Yine de umutluydu bayram gelirken. Belki bu gün öğrenirdi insanlık kurban etmeyi. Nefsini, ben’ini, en sevdiklerini… İbrahim çağırıyordu onları Rabbin huzuruna. “Kurtulun artık İsmaillerinizden” diye haykırıyordu beyinlere. “Barış, birlik, kardeşlik sünnetullahtır, bunlar gerek sizlere. Yırtın artık hücrelerinizi saran ağlarınızı, dönün yüzünüzü Hakkın evine. Kurtuluş İslam’dadır, devirin putlarınızı özgürce!”

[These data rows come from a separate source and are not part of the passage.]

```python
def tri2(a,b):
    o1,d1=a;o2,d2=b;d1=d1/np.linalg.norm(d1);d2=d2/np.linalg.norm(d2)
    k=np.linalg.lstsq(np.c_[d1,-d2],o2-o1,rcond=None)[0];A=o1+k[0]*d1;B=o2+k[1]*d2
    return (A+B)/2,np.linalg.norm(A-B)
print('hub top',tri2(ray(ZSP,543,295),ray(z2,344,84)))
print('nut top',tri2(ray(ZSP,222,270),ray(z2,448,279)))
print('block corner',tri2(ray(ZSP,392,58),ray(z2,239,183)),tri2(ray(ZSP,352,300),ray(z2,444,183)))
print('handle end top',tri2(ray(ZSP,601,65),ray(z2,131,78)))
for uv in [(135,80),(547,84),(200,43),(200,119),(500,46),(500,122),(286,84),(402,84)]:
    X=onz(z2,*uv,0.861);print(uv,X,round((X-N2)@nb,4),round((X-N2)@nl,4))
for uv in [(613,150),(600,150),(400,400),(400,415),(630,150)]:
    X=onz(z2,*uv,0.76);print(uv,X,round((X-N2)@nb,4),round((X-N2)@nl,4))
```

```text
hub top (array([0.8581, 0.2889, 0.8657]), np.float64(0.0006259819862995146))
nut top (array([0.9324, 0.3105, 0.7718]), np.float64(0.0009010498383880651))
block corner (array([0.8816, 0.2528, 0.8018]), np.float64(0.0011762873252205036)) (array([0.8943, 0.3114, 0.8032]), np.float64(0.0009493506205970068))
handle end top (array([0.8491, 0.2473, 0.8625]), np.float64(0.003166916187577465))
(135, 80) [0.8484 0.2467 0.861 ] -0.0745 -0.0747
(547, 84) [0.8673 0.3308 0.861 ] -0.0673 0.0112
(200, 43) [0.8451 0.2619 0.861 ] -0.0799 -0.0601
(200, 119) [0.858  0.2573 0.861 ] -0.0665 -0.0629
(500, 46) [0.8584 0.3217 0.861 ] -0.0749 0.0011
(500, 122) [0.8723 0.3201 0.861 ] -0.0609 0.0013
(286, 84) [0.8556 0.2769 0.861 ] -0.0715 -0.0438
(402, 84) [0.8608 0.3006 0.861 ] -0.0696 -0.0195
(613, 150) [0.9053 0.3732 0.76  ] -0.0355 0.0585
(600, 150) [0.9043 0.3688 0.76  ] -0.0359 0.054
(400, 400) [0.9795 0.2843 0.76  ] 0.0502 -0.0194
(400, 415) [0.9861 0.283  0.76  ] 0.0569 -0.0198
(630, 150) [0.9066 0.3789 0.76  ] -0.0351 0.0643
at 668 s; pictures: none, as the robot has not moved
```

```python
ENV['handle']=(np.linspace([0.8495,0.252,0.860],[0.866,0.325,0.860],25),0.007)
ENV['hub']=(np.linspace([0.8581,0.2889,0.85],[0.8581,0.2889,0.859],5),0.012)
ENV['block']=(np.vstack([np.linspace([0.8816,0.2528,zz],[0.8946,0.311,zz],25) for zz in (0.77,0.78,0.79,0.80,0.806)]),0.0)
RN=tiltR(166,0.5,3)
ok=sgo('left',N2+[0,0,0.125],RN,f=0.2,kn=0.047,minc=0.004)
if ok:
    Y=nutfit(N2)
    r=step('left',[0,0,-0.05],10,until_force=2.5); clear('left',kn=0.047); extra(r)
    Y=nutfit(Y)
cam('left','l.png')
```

Heyhat! Var olan o ışığı da söndürmek istiyorlardı nefesleri ve bilekleriyle. Et yerine cesetler gönderiliyordu evlere. Mahzundu bayram, boynu bükük terk ediyordu diyarı. Arkadan haince hançerleniyordu millet. Bitmemişti oyunlar, yenileri tezgâhlanıyordu bir biri ardına. Yürüyün, inadına yürüyün aydınlığa diye haykırıyordu giderken. Dışlamayın, birbirinizi terk etmeyin diye yalvarıyordu adeta. Atın üzerinizdeki kuşku ve korku giysilerinizi. Giyinin bembeyaz cesaret elbisenizi!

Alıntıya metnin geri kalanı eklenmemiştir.